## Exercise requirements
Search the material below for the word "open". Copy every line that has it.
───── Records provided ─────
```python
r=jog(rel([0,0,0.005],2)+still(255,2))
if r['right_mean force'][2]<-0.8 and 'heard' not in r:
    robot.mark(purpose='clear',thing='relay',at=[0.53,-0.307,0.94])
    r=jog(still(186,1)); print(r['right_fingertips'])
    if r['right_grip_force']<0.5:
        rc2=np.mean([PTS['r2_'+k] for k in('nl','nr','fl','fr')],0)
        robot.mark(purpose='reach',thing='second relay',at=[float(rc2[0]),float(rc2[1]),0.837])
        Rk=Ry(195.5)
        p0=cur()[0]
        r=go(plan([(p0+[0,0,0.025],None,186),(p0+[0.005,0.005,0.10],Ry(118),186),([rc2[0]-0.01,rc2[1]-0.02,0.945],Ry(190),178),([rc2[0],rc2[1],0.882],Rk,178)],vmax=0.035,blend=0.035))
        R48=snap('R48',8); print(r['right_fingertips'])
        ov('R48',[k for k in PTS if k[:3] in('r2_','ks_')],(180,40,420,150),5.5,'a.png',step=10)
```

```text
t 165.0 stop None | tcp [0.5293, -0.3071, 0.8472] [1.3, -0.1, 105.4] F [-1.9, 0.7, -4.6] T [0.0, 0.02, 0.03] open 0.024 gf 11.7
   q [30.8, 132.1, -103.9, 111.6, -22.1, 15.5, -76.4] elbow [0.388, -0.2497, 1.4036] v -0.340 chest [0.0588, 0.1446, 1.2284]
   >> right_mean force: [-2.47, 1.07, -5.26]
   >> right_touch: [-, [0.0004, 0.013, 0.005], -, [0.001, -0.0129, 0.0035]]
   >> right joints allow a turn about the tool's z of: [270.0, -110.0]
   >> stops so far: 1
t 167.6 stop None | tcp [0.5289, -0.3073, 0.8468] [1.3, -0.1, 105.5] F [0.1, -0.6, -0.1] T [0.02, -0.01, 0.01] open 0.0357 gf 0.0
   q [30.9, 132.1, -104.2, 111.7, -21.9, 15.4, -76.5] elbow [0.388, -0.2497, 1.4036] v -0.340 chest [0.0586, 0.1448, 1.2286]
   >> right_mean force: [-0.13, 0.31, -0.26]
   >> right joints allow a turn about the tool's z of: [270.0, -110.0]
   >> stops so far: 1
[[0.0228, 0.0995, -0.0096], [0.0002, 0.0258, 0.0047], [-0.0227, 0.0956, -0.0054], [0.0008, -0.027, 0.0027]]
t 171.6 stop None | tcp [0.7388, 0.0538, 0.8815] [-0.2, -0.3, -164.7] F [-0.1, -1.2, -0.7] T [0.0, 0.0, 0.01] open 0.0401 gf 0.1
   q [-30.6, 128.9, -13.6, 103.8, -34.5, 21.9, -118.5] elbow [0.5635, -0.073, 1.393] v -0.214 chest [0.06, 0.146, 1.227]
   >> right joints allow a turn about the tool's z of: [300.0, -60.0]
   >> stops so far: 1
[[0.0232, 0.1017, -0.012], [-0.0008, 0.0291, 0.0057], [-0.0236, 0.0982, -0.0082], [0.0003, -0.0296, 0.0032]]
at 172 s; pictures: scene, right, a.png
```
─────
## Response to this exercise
t 165.0 stop None | tcp [0.5293, -0.3071, 0.8472] [1.3, -0.1, 105.4] F [-1.9, 0.7, -4.6] T [0.0, 0.02, 0.03] open 0.024 gf 11.7
t 167.6 stop None | tcp [0.5289, -0.3073, 0.8468] [1.3, -0.1, 105.5] F [0.1, -0.6, -0.1] T [0.02, -0.01, 0.01] open 0.0357 gf 0.0
t 171.6 stop None | tcp [0.7388, 0.0538, 0.8815] [-0.2, -0.3, -164.7] F [-0.1, -1.2, -0.7] T [0.0, 0.0, 0.01] open 0.0401 gf 0.1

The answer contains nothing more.